Valentine pointed at the dealer on the monitor. “The dealer needs to be grabbed, plus whatever he brought to the table with him. Either he’s wearing transmitting equipment, or it’s hidden somewhere nearby.”
“How’s he sending the signals?”
“It happens when he deals the cards,” Valentine said.
“How’s DeMarco reading the signals?”
“Either he’s wearing an inner-canal earpiece, or a thumper strapped to his leg, or they’re coming through a cell phone on vibrate mode in his pocket.”
“You figured this all out just now?”
Valentine nodded, annoyed he hadn’t seen it sooner. The only way to effectively transmit information to a blind person was through sound. That was the secret to DeMarco’s scam. Now, Valentine just had to find out how the cards were being read, and the case could be put to bed.
Bill put his hand appreciatively on Valentine’s shoulder. “Good going,” his friend said.

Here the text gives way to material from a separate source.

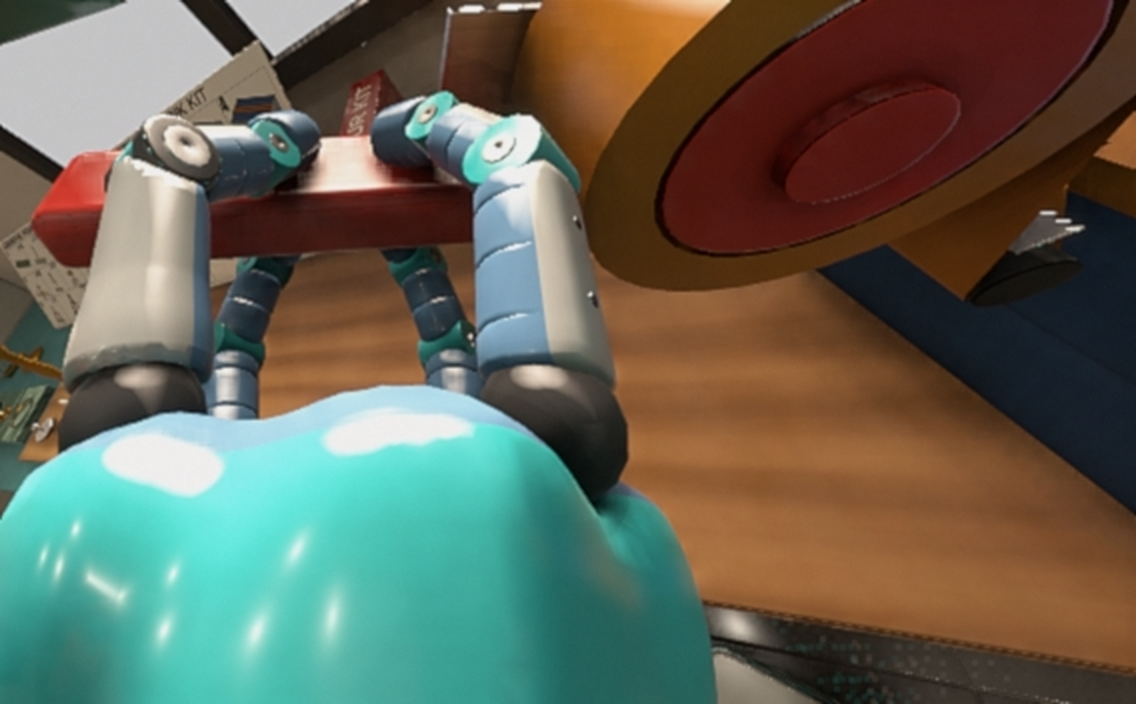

Picking up the phone on the tech’s desk, Bill called downstairs to Celebrity’s head of security and informed him that they were coming downstairs to “freeze” the table where Skins and DeMarco were playing. The GCB’s greatest power was its ability to enter any casino, stop a game, and cart away the equipment for examination in their labs. Bill hung up the phone and looked at his watch. “Head of security needs five minutes to get his troops together.”
“You need to tell him to be prepared to grab Scalzo and his bodyguard as well,” Valentine said. “They might get violent when we expose what’s going on.”
“Good idea.” Bill reached for the phone when it began to ring. The tech answered it, then turned as white as a sheet. He meekly handed the receiver to Bill.
“It’s for you, Mr. Higgins. It’s the governor.”
Bill brought the receiver to h
is mouth. He identified himself, then listened to what the governor had to say. After a few moments, the puzzled look on Bill’s face turned to anger. He said good-bye and dropped the receiver loudly into its cradle on the desk.
“What’s wrong?” Valentine asked.
“The governor has ordered me not to disrupt the tournament.”
“What?”
“He doesn’t want the bust being filmed and shown on national television.”
“How the hell did he know?”
“Someone on the floor called him. He told me to arrest Skins after play ended for the day.”
Valentine stared at the live feed from the tournament on the tech’s monitor. The action at the feature table was heavy, with Skins involved in another monster pot. He felt something inside of him snap and headed for the door.
“Where are you going?” Bill called out.
“To put a stop to this,” Valentine said.
33
Valentine took the stairs two at a time down to Celebrity’s main floor. He was mad as hell, and his feet had a real bounce in them. Entering the poker room, he headed straight for the feature table.
He was going to take Skins out of the picture. Letting Skins continue to scam the tournament reminded him of drug stings he’d heard about that let dealers continue to sell narcotics while the cops built up evidence. The purpose was to get the guy at the top, but in Valentine’s view, that was wrong. Cops were supposed to protect the innocent, which meant stopping the crime the moment you saw it happening.
The feature table was aglow in the TV cameras’ bright lights. Eight players were at the table. Skins, DeMarco, and six other guys who were probably decent players but didn’t have a chance with two cheaters working them over.
Valentine came up behind Skins. There were two ways to deal with a cheater. You could arrest him, or scare him. Scaring a cheater had its benefits. The cheater never came back, and he’d tell his friends about the experience. The casino would get a reputation, which wasn’t a bad thing.
A security guard materialized in front of him. Blond, late twenties, and built like a small gorilla. “Please keep away from the table while play is going on,” the guard said.